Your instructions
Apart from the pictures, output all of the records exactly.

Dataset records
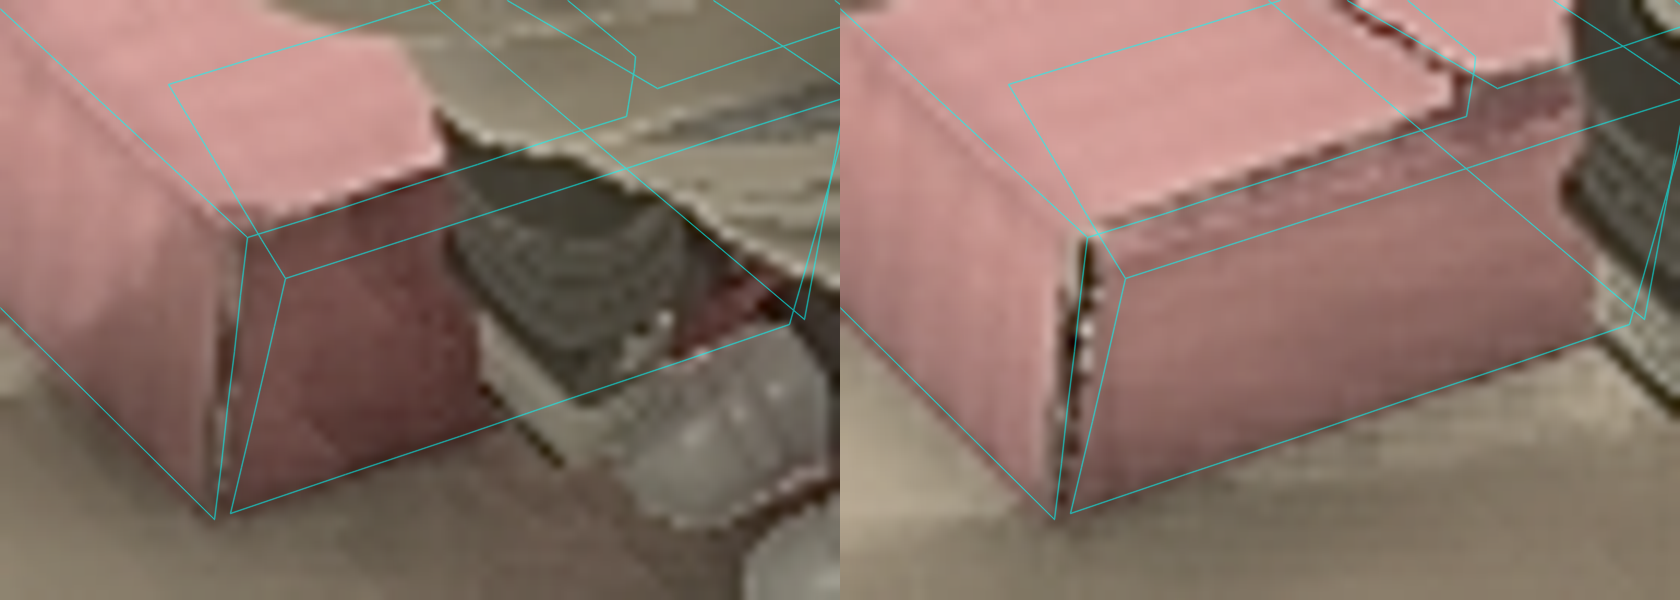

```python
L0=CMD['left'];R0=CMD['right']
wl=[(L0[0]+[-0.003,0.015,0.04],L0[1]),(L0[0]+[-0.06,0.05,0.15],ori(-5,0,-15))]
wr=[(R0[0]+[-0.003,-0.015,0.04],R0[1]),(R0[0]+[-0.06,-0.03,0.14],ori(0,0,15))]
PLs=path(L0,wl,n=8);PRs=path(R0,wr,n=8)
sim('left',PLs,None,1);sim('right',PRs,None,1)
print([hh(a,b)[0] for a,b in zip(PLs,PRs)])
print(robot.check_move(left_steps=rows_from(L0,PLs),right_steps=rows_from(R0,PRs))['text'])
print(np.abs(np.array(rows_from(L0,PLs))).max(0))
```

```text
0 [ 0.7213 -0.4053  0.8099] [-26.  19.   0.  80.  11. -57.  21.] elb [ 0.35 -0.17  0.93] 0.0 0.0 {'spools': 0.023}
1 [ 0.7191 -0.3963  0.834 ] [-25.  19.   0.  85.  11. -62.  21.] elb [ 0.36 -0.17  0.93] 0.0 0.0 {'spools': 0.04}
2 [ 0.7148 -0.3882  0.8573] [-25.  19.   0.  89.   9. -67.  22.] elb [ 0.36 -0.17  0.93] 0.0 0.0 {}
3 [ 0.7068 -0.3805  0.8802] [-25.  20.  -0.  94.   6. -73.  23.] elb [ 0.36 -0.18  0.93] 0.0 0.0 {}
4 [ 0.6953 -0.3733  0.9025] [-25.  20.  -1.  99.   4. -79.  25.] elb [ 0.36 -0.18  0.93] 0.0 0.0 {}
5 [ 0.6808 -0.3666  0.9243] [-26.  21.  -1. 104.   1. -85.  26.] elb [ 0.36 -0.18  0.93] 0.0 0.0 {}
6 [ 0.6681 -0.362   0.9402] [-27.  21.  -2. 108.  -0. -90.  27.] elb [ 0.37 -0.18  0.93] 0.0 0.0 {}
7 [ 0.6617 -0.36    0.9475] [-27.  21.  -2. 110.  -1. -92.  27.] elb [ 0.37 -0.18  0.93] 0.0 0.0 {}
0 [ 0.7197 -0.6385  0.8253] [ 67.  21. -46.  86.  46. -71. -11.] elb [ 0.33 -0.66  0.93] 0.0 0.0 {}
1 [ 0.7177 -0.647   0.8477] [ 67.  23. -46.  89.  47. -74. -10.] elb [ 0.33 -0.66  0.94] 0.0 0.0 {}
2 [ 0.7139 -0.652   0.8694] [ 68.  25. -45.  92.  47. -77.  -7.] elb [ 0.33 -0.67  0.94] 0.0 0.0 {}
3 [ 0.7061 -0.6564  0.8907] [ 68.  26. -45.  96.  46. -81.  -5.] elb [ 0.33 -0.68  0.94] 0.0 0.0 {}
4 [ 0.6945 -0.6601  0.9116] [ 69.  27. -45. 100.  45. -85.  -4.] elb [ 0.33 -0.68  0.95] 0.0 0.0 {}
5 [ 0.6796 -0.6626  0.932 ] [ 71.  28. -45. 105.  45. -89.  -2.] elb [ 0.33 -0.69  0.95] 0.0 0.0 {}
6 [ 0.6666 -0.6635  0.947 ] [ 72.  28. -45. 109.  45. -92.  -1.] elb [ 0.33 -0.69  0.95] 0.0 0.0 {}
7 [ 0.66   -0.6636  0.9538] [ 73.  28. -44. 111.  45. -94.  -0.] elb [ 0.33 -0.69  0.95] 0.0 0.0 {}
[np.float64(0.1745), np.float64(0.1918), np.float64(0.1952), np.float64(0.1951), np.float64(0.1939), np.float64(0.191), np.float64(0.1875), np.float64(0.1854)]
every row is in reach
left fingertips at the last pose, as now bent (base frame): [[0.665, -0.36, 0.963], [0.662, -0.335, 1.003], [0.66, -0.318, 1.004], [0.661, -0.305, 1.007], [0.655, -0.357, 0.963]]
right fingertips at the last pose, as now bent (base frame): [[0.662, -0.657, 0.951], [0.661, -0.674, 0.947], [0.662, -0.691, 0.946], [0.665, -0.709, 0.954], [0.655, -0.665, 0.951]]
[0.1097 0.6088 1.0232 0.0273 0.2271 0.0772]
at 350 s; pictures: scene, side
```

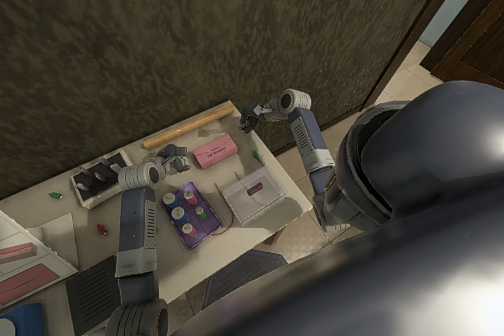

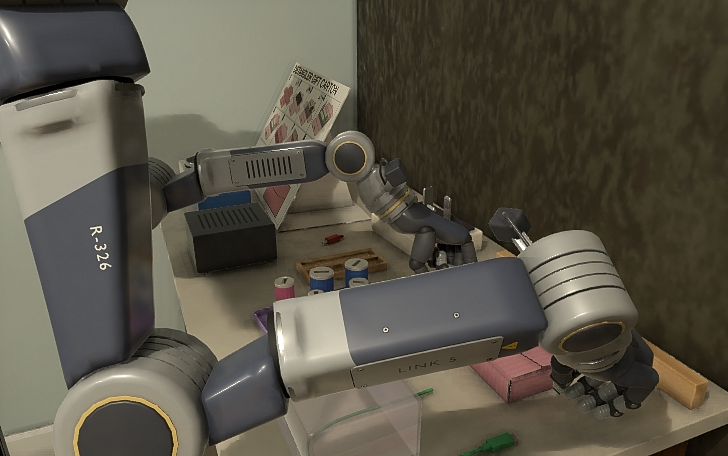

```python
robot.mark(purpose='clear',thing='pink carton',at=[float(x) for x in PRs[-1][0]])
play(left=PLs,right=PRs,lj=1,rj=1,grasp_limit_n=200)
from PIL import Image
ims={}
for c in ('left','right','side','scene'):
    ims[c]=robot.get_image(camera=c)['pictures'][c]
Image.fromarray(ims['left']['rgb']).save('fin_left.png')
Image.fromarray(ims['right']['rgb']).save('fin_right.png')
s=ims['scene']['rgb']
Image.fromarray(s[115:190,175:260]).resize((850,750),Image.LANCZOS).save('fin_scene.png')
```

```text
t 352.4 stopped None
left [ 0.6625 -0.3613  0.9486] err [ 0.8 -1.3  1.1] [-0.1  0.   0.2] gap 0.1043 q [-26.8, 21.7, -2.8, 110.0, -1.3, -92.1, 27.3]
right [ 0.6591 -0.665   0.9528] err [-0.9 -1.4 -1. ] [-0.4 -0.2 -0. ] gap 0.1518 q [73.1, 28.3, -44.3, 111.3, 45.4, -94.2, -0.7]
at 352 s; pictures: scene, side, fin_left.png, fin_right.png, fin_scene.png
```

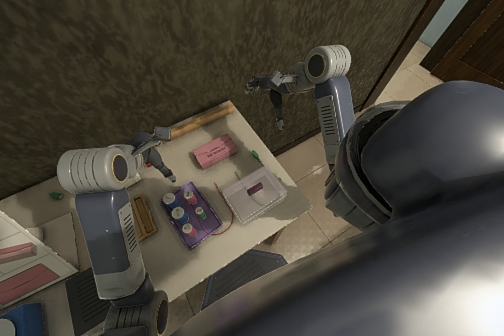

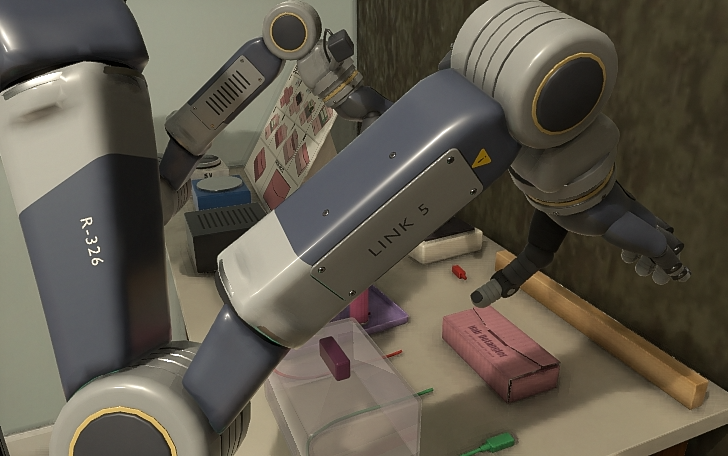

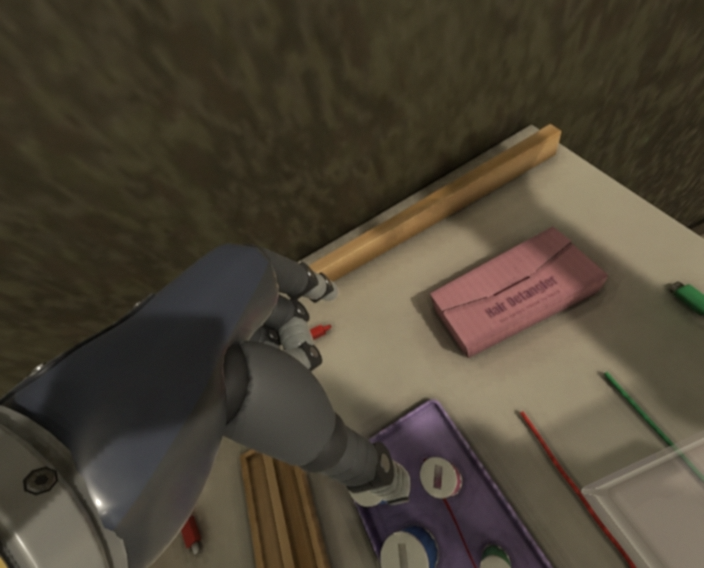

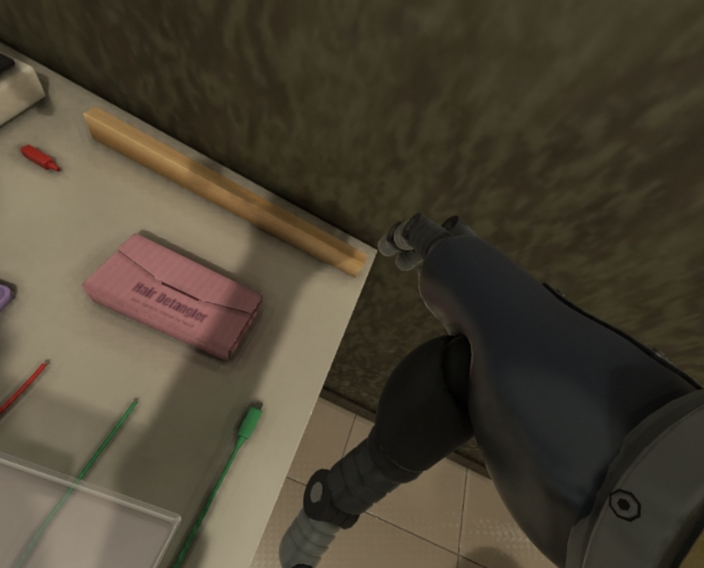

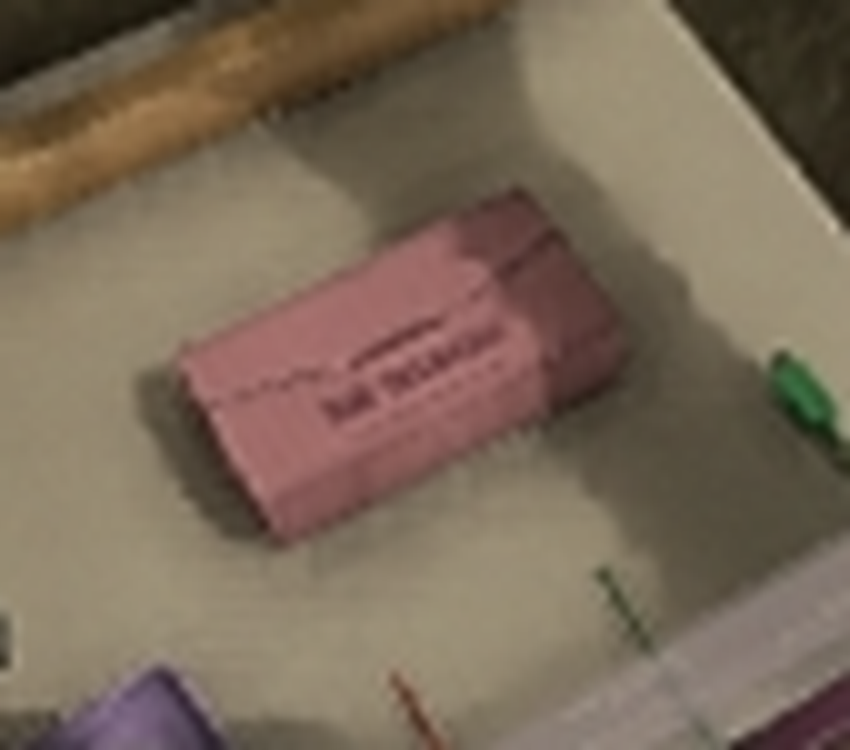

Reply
```python
L0=CMD['left'];R0=CMD['right']
wl=[(L0[0]+[-0.003,0.015,0.04],L0[1]),(L0[0]+[-0.06,0.05,0.15],ori(-5,0,-15))]
wr=[(R0[0]+[-0.003,-0.015,0.04],R0[1]),(R0[0]+[-0.06,-0.03,0.14],ori(0,0,15))]
PLs=path(L0,wl,n=8);PRs=path(R0,wr,n=8)
sim('left',PLs,None,1);sim('right',PRs,None,1)
print([hh(a,b)[0] for a,b in zip(PLs,PRs)])
print(robot.check_move(left_steps=rows_from(L0,PLs),right_steps=rows_from(R0,PRs))['text'])
print(np.abs(np.array(rows_from(L0,PLs))).max(0))
```

```text
0 [ 0.7213 -0.4053  0.8099] [-26.  19.   0.  80.  11. -57.  21.] elb [ 0.35 -0.17  0.93] 0.0 0.0 {'spools': 0.023}
1 [ 0.7191 -0.3963  0.834 ] [-25.  19.   0.  85.  11. -62.  21.] elb [ 0.36 -0.17  0.93] 0.0 0.0 {'spools': 0.04}
2 [ 0.7148 -0.3882  0.8573] [-25.  19.   0.  89.   9. -67.  22.] elb [ 0.36 -0.17  0.93] 0.0 0.0 {}
3 [ 0.7068 -0.3805  0.8802] [-25.  20.  -0.  94.   6. -73.  23.] elb [ 0.36 -0.18  0.93] 0.0 0.0 {}
4 [ 0.6953 -0.3733  0.9025] [-25.  20.  -1.  99.   4. -79.  25.] elb [ 0.36 -0.18  0.93] 0.0 0.0 {}
5 [ 0.6808 -0.3666  0.9243] [-26.  21.  -1. 104.   1. -85.  26.] elb [ 0.36 -0.18  0.93] 0.0 0.0 {}
6 [ 0.6681 -0.362   0.9402] [-27.  21.  -2. 108.  -0. -90.  27.] elb [ 0.37 -0.18  0.93] 0.0 0.0 {}
7 [ 0.6617 -0.36    0.9475] [-27.  21.  -2. 110.  -1. -92.  27.] elb [ 0.37 -0.18  0.93] 0.0 0.0 {}
0 [ 0.7197 -0.6385  0.8253] [ 67.  21. -46.  86.  46. -71. -11.] elb [ 0.33 -0.66  0.93] 0.0 0.0 {}
1 [ 0.7177 -0.647   0.8477] [ 67.  23. -46.  89.  47. -74. -10.] elb [ 0.33 -0.66  0.94] 0.0 0.0 {}
2 [ 0.7139 -0.652   0.8694] [ 68.  25. -45.  92.  47. -77.  -7.] elb [ 0.33 -0.67  0.94] 0.0 0.0 {}
3 [ 0.7061 -0.6564  0.8907] [ 68.  26. -45.  96.  46. -81.  -5.] elb [ 0.33 -0.68  0.94] 0.0 0.0 {}
4 [ 0.6945 -0.6601  0.9116] [ 69.  27. -45. 100.  45. -85.  -4.] elb [ 0.33 -0.68  0.95] 0.0 0.0 {}
5 [ 0.6796 -0.6626  0.932 ] [ 71.  28. -45. 105.  45. -89.  -2.] elb [ 0.33 -0.69  0.95] 0.0 0.0 {}
6 [ 0.6666 -0.6635  0.947 ] [ 72.  28. -45. 109.  45. -92.  -1.] elb [ 0.33 -0.69  0.95] 0.0 0.0 {}
7 [ 0.66   -0.6636  0.9538] [ 73.  28. -44. 111.  45. -94.  -0.] elb [ 0.33 -0.69  0.95] 0.0 0.0 {}
[np.float64(0.1745), np.float64(0.1918), np.float64(0.1952), np.float64(0.1951), np.float64(0.1939), np.float64(0.191), np.float64(0.1875), np.float64(0.1854)]
every row is in reach
left fingertips at the last pose, as now bent (base frame): [[0.665, -0.36, 0.963], [0.662, -0.335, 1.003], [0.66, -0.318, 1.004], [0.661, -0.305, 1.007], [0.655, -0.357, 0.963]]
right fingertips at the last pose, as now bent (base frame): [[0.662, -0.657, 0.951], [0.661, -0.674, 0.947], [0.662, -0.691, 0.946], [0.665, -0.709, 0.954], [0.655, -0.665, 0.951]]
[0.1097 0.6088 1.0232 0.0273 0.2271 0.0772]
at 350 s; pictures: scene, side
```



```python
robot.mark(purpose='clear',thing='pink carton',at=[float(x) for x in PRs[-1][0]])
play(left=PLs,right=PRs,lj=1,rj=1,grasp_limit_n=200)
from PIL import Image
ims={}
for c in ('left','right','side','scene'):
    ims[c]=robot.get_image(camera=c)['pictures'][c]
Image.fromarray(ims['left']['rgb']).save('fin_left.png')
Image.fromarray(ims['right']['rgb']).save('fin_right.png')
s=ims['scene']['rgb']
Image.fromarray(s[115:190,175:260]).resize((850,750),Image.LANCZOS).save('fin_scene.png')
```

```text
t 352.4 stopped None
left [ 0.6625 -0.3613  0.9486] err [ 0.8 -1.3  1.1] [-0.1  0.   0.2] gap 0.1043 q [-26.8, 21.7, -2.8, 110.0, -1.3, -92.1, 27.3]
right [ 0.6591 -0.665   0.9528] err [-0.9 -1.4 -1. ] [-0.4 -0.2 -0. ] gap 0.1518 q [73.1, 28.3, -44.3, 111.3, 45.4, -94.2, -0.7]
at 352 s; pictures: scene, side, fin_left.png, fin_right.png, fin_scene.png
```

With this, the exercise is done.